EBWE korrigiert Prognosen für russische Wirtschaft nach oben

EBWE korrigiert Prognosen für russische Wirtschaft nach oben

Die Europäische Bank für Wiederaufbau und Entwicklung (EBRD) hat die Prognosen für das BIP-Wachstum in Russland von 1,2 auf 1,8 Prozent im Jahr 2017 und von 1,4 auf 1,7 Prozent im Jahr 2018 angehoben heißt es im November-Bericht.

„Die Wirtschaft in Russland, die größte in der EBRD-Region, ist nach einer kumulativen Reduzierung von 3 Prozent in den letzten zwei Jahren aus der Rezession hervorgegangen.
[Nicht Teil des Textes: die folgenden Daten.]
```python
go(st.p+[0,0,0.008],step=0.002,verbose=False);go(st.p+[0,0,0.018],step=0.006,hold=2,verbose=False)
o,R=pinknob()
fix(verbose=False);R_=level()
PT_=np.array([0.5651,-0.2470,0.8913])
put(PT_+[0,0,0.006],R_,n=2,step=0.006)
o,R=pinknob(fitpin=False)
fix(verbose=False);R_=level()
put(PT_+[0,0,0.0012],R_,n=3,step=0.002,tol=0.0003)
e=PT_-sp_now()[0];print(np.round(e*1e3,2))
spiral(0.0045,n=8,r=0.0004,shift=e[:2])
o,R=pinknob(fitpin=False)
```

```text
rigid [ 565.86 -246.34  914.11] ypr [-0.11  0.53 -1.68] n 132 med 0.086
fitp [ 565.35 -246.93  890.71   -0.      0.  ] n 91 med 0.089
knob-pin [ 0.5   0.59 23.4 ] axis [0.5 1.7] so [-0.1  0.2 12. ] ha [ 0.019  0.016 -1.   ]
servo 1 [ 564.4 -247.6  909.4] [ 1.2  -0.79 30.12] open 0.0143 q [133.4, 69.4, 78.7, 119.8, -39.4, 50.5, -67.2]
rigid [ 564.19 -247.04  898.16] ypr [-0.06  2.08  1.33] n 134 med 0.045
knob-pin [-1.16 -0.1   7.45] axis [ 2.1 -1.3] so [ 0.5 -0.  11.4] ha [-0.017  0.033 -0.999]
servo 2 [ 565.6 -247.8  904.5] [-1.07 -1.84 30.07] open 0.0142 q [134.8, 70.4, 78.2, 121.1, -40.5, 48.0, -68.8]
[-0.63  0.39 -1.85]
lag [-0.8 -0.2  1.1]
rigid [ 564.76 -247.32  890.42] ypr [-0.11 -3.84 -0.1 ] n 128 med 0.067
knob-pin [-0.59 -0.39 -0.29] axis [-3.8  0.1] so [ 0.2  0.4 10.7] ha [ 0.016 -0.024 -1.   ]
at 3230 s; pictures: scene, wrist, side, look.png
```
In den Jahren 2017 und 2018 wird ein BIP-Wachstum von 1,8 bzw. 1,7 Prozent erwartet“, so der Bericht der EBWE.

Bankenexperten weisen darauf hin, dass der Kapitalabfluss aus der Russischen Föderation im privaten Sektor von Januar bis September dieses Jahres durch den Abzug von Geldern aus dem Bankensektor auf 20 Milliarden Dollar gestiegen ist – dies entspricht dem Abfluss im gesamten Jahr 2016.

Der Anstieg der Ölpreise im Vergleich zu 2016 wirkte sich nicht nur für Russland positiv aus, sondern auch für andere Rohstoffexporteure und zentralasiatische Länder, die aufgrund der Devisenströme durch Überweisungen oder ihrer Präsenz auf russischen Märkten mit Russland verbunden sind.

Nach Angaben des Ministeriums für wirtschaftliche Entwicklung (MED) betrug Russlands BIP-Wachstum für die ersten neun Monate des Jahres 2017 1,8 Prozent im Jahresvergleich. „Im September wurde die BIP-Wachstumsrate auf ein Niveau von mehr als 2 Prozent festgelegt. Nach Angaben des MED stieg das Bruttoinlandsprodukt im September um 2,4 Prozent gegenüber dem Vorjahresmonat (im August lag der Anstieg laut revidierter Schätzung bei 2,7 Prozent im Vorjahresvergleich). Das BIP-Wachstum im dritten Quartal 2017 wird für 9 Monate auf 2,2 Prozent im Jahresvergleich geschätzt – mit 1,8 Prozent im Jahresvergleich“, so die jüngsten Zahlen aus dem MED.

Experten von Hochschule für Wirtschaft (HSE) gehen nach der Analyse der Statistiken der letzten Monate davon aus, dass die russische Wirtschaft im vierten Quartal 2017 stagnieren wird. „Im dritten Quartal hat der“ Erholungsimpuls „in der Industrie nachgelassen. Vor dem Hintergrund der hohen Basis des letzten Jahres im IV. Quartal dürften die Industrie und die Wirtschaft insgesamt stagnieren. Damit die Wachstumsrate stabil hoch bleibt, müssen in der russischen Wirtschaft Bedingungen für strukturelle Veränderungen geschaffen werden.“

Die Weltbank veröffentlichte einen Bericht über die Wirtschaftslage in Europa und Zentralasien, der besagt, dass Russlands Wirtschaft aus der Rezession herausgekommen sei und 2017 eine moderate Wachstumsrate erreicht habe.

Darüber hinaus erhöhte die amerikanische Investmentbank Morgan Stanley ihre Schätzung des russischen BIP-Wachstums im Jahr 2017 von 1,8 auf 2 Prozent und für das Jahr 2018 von 1,5 auf 2,2 Prozent.